Un beau matin, tout cela finit brusquement. Mon maître m'enfourcha pour la dernière fois et me ramena à M. Marret. Je réintégrai ma place à la boutique patronale, plus usée, plus vieillie que jamais, définitivement ruinée. Cette fois, M. Marret ne voulut pas entreprendre de me redonner une jeunesse illusoire. Il me lava tant bien que mal, redressa mes pédales et m'abandonna dans un coin.

Rien n'était changé dans la boutique. Sur les murs, des outils, des jantes accrochées, des tubes, de vieux guidons rouillés, des paquets de raies, des ferrailles de toutes sortes et même des parapluies. Sur l'établi, c'était toujours le même désordre, le pêle-mêle où s'était toujours complu M. Marret: des casserolles pleines d'huile et de pétrole, des tenailles, des pinces de toutes dimensions, des fers à souder, un pain d'ammoniaque, des bouts d'étain et une énorme quantité de pièces de fer, accumulées là depuis une vingtaine d'années par la négligence du patron.

Dans cet antre, il régnait une odeur fétide, faite d'huile et d'essence, de bois brûlé et de caoutchouc. Le carrelage disparaissait sous une épaisse couche de poudre d'acier, poussière huileuse qui n'avait jamais connu le balai.

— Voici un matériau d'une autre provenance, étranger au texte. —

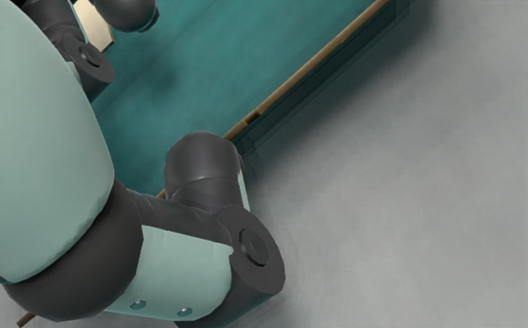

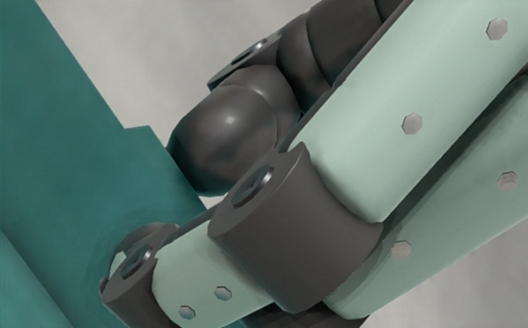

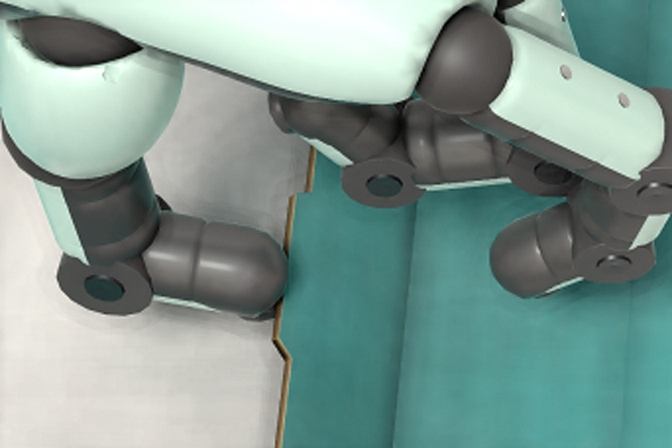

Dans le coin où j'étais, j'observais les autres bécanes de location. Elles avaient vieilli, mais pas autant que moi. Je pouvais voir sur chacune d'elles les effets des services qu'elles avaient rendus et cela me consolait un peu de mes déboires. Il y en avait une, la plus jeune, - celle que M. Marret a fait venir de Paris au printemps dernier - qui avait beaucoup souffert. Elle aussi avait besoin d'un savon et je voyais avec jalousie M. Marret préparer des casserolles de pétrole, sortir des raies neuves et une jolie selle souple pour en parer sa préférée.

Et maintenant, je roupille dans mon coin, couverte de toute la boue de l'été, de la fumée de la forge, de la poussière de la boutique, dans l'isolement d'une carrière trop bien remplie. Dans les faveurs de mon maître, une autre m'a remplacée. Et je ne vis plus que par les souvenirs qui me hantent: visions féériques de la Grévelle, pauvranna [sic] bleuté de Gré- [sic] Mont Saint-Michel dans l'éblouissant feu d'artifice d'un matin de septembre.

Montfarville, septembre 1931 - Paris, mars 1932.